Can you help me determine which animal insurance makes more sense for my senior pet: accident insurance or medical insurance?


To start with, let us define the two kinds of insurance.

  • Accident insurance will pay for injuries due to accident (accidental ingestion, vehicular accident, etc).
  • Meanwhile, animal medical insurance will pay for medical treatments for unexpected illnesses and accidents. Thus medical insurance provides wider coverage and is thus more expensive.

To help you know which animal insurance is for you, here are a few simple steps:

  1. Look at your annual veterinary care expenses.

    Take out the receipt you have for veterinary visits, medications, x-rays, etc. Classify the costs - write these under illness/accident or routine care. This way, you can more or less see how much you pay for routine care and how much you pay for unexpected illnesses or accidents.

    Of course, you can never really estimate for illnesses or accidents, since these are primarily unforeseen. But studying your expenses will help you develop a clear estimate.

    Make estimates for up to five years.

  2. Study different quotes from various insurance companies.

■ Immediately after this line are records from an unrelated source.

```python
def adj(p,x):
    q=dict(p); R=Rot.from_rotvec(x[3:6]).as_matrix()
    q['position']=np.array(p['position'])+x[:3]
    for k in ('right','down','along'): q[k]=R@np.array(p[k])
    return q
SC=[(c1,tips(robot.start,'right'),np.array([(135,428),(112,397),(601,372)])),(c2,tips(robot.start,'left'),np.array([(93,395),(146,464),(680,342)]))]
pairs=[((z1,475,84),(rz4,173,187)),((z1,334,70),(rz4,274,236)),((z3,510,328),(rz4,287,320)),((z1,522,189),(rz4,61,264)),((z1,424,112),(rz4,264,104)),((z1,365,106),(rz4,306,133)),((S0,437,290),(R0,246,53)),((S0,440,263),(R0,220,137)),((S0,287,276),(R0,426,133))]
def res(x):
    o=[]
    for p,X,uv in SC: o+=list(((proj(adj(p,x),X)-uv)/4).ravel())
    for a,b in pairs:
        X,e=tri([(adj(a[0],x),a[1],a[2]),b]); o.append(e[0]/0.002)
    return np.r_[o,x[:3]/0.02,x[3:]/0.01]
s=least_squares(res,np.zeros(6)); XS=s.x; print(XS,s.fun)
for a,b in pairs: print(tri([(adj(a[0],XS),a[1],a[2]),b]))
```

    Look at what they have to offer in terms of benefits, as well as what is limited and excluded and under what conditions and terms will a claim be denied. Compare this with what you are already spending for your senior pet.

    For senior pets, it is advisable to look into benefits such as diagnostic tests, coverage for chronic illnesses and prescription medications.

  3. Place in consideration your pet's current condition in terms of its age, lifestyle and health. This will help you know more or less if he is likely to be injured or ill.
  4. Compare premiums versus benefits.

    Do you feel that you are doing your level best in terms of preventive health care so that your pet is less likely to get sick? Do you feel that you are better off putting the premiums into a savings account so that you can pay for routine costs easily out of pocket? Then, you may be avail of accident-only insurance, since this covers you for catastrophic expense.

    However, if you can afford to buy health insurance and don't mind shelling out the deductible and co-payment percentage, and your pet is still eligible for medical insurance, we recommend that you consider getting one, as this provides more comprehensive coverage.